Zur Bewertung von Altersschriften, Einschätzung
der Zurechnungsfähigkeit des/r Schreibers/in, Einschätzung der Beeinträchtigung
durch Senilität, Alkohol/Drogen, Medikamente, Krankheit - aber auch z.B.
durch Zwang und dgl. siehe Schriftpsychologische Gutachten
Materialien für
forensische Gutachten zur Echtheit von Handschriften:
Die forensische Handschriftenuntersuchung ist eine systematisierte und auf empirischen
Erkenntnissen über kulturrelative, bildungsabhängige sowie physiologische
und psychologische Bedingungen der Schreibausübung aufbauendes Verfahren.

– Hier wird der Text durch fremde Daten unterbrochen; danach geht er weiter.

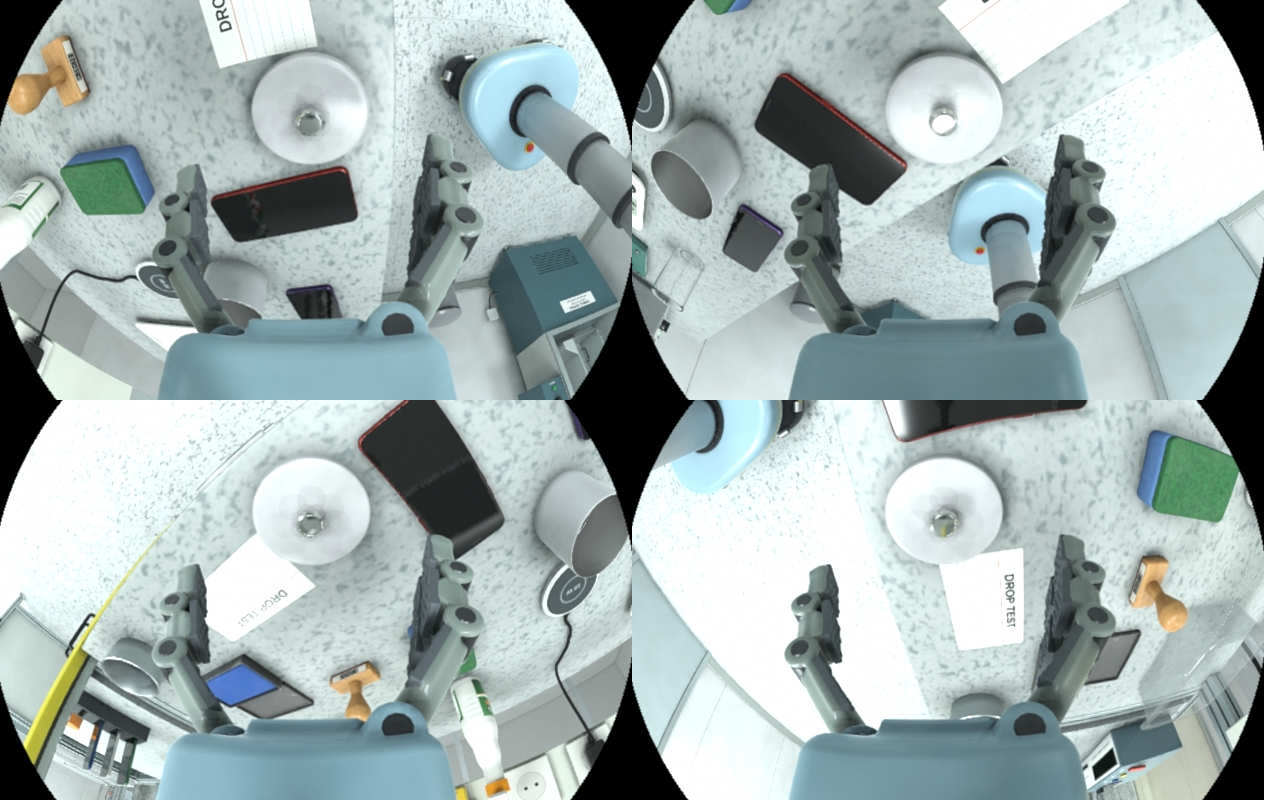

Die Voraussetzungen für treffsichere Ergebnisse sind ein möglichst
umfassendes Wissen über diese Bedingungen und beinhalten auch ausreichende
fallspezifische Begleitinformationen.
Die Materialbeschaffung ist für jeden Fall gesondert telefonisch zu besprechen!

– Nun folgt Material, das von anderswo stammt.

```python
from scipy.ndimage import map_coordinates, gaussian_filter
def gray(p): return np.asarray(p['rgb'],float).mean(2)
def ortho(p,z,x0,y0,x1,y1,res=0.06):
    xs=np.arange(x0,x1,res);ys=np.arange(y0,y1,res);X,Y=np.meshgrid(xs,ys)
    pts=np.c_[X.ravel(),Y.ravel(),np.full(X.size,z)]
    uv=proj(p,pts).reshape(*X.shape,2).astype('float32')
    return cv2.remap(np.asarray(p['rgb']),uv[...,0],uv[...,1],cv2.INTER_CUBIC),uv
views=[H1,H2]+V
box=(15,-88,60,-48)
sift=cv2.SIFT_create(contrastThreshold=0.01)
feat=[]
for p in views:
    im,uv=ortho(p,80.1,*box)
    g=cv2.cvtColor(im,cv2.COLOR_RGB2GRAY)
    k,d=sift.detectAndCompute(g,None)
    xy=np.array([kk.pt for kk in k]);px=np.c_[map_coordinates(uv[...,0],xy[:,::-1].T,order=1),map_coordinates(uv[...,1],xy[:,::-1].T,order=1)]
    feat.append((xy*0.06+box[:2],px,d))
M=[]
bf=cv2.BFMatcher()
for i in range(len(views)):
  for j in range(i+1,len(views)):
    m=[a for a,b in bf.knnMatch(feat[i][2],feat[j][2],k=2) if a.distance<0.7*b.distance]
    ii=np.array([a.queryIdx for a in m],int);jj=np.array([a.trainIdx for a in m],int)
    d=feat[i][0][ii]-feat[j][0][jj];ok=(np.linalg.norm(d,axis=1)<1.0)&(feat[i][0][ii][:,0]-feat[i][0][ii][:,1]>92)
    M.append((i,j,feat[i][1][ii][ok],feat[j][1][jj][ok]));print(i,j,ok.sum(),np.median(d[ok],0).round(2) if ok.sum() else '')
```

Um eine fragliche Schrift (X) zu
beurteilen muss ein geeignetes Vergleichsmaterial (V) vorhanden sein, dessen
Urheberschaft außer Zweifel steht und zu dem auch fallweise die Entstehungsbedingungen
abgeklärt sein müssen. Oft ist deshalb über eine gezielte Schriftprobenabnahme
zusätzlich aufklärendes Material einzuheben.
Originale sind sowohl in bezug auf das zu beurteilende Material als auch in
bezug auf das zum Vergleich heranzuziehende Material wesentlich aussagekräftiger.
Jede kleinste Strich-Unebenheit oder Unregelmäßigkeit im Farbauftrag
kann dem Auge der Spezialistin Hinweise liefern. Moderne Techniken, wie Stereomikroskopie,
Elektronenstrahlmikroskopie, Z-Hub Mikroskopie zur dreidimensionalen Darstellung
sowie Farbuntersuchungen, z.B. mittels Lumineszenz- und Absorptionsanalysen,
ermöglichen es, aus Originalen eine Fülle von Informationen herauszuholen.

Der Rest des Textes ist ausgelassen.